Rio - Morro do Timbau, Baixa do Sapateiro, Parque União, Nova Holanda, Praia de Ramos, Vila do João, Salsa e Merengue.... Todas fazem parte das 16 comunidades que formam o Complexo da Maré, na Zona Norte do Rio. A região, que recentemente é alvo de operações das forças de segurança contra facções, recebe ao mesmo tempo uma exposição virtual que mostra sua outra faceta: construída por pessoas, lutas e resistência. A 'Rio de Marés', aberta para visitação virtual, leva as pessoas a navegar pela origem, diversas culturas e batalha dos moradores por direitos no território ao longo das décadas.
A galeria do Rio de Memórias tem curadoria do pesquisador Mário Brum e mergulha na historicidade do complexo, sob dois aspectos principais: a construção do território e a identidade dos moradores. As histórias retomam as primeiras ocupações da região, desde as primeiras palafitas até a sua configuração atual, contadas por meio de imagens, documentos, mapas, textos e depoimentos.

A mostra está dividida em cinco núcleos: migração, as Marés de Antes, educação, gênero, meio ambiente e saúde. Segundo o historiador, foram três meses de pesquisa e elaboração do projeto, com a intenção de apresentar a Maré, como parte integrante da cidade, destacando o papel fundamental dos moradores na construção das favelas.

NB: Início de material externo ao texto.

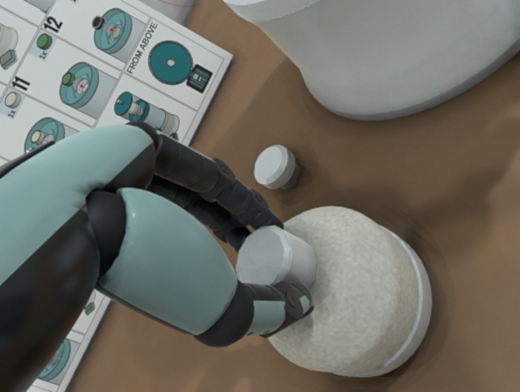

"A exposição quis mostrar tanto essa ideia da diversidade, da riqueza, quanto a construção do espaço que se liga à construção da cidade e a construção dessas pessoas, como moradores e pessoas portadores de direitos. Nada ali foi de graça, tudo foi fruto de muita luta e ao fazer essa luta, foram se constituindo como moradores da Maré", ressalta Mario Brum, pesquisador e professor de história da Uerj.

História
A Maré passou por diversas transformações ao longo do tempo, ainda de acordo com Brum. O território foi reconhecido oficialmente em 1994, antes disso era um local formado por aldeias de pescadores que viviam em palafitas e grande parte era a Praia de Maria Angu e de Inhaúma. No entanto, a partir de 1950, com a abertura da Avenida Brasil, surgiram os barracos e foi quando começou a ter a feição de favela, conhecidas como 'a favela da Maré' ou 'favelinha de Bonsucesso'.

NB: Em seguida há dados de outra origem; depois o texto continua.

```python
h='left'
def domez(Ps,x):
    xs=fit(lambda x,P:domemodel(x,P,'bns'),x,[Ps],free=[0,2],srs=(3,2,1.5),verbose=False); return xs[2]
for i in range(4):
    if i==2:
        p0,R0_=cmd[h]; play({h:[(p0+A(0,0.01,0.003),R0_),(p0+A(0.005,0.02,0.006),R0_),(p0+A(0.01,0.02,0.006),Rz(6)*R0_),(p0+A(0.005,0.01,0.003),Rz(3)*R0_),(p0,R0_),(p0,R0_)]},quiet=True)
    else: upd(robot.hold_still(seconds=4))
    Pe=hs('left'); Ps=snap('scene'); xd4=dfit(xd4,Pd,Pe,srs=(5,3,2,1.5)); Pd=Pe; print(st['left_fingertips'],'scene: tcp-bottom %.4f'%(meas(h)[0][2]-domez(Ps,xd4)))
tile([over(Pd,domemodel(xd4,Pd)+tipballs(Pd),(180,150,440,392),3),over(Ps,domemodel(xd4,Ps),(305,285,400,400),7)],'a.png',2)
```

O curador ressalta que as pessoas da região não sabiam localizar muito bem o que era Maré e o que era Bonsucesso, antes de ser reconhecida como uma parte oficial da cidade, então não havia preocupação em determinar a divisão entre essas áreas.

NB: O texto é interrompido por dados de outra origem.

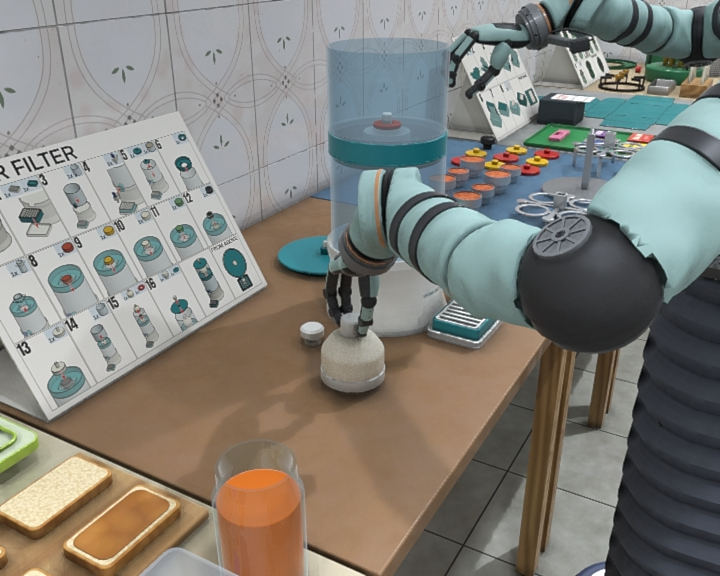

"Então esse bairro foi construído pelos moradores de diversas formas, nas casas e nas ruas, eles foram aterrando para ganhar mais terreno frente ao mar, construíram postos de saúde, escolas e são pessoas que construíram a cidade também. Assim como se construíram como moradores da Maré. Essa ação é simbólica por uma identidade que se formou através da luta pelo direito de estar naquele espaço, direito à educação, à saúde e à segurança", defende Mário.
Persistência e resistência
O professor ainda reforça que a Maré é um território muito rico e que, apesar de ser frequentemente associado à criminalidade, é um local que produz muito conhecimento.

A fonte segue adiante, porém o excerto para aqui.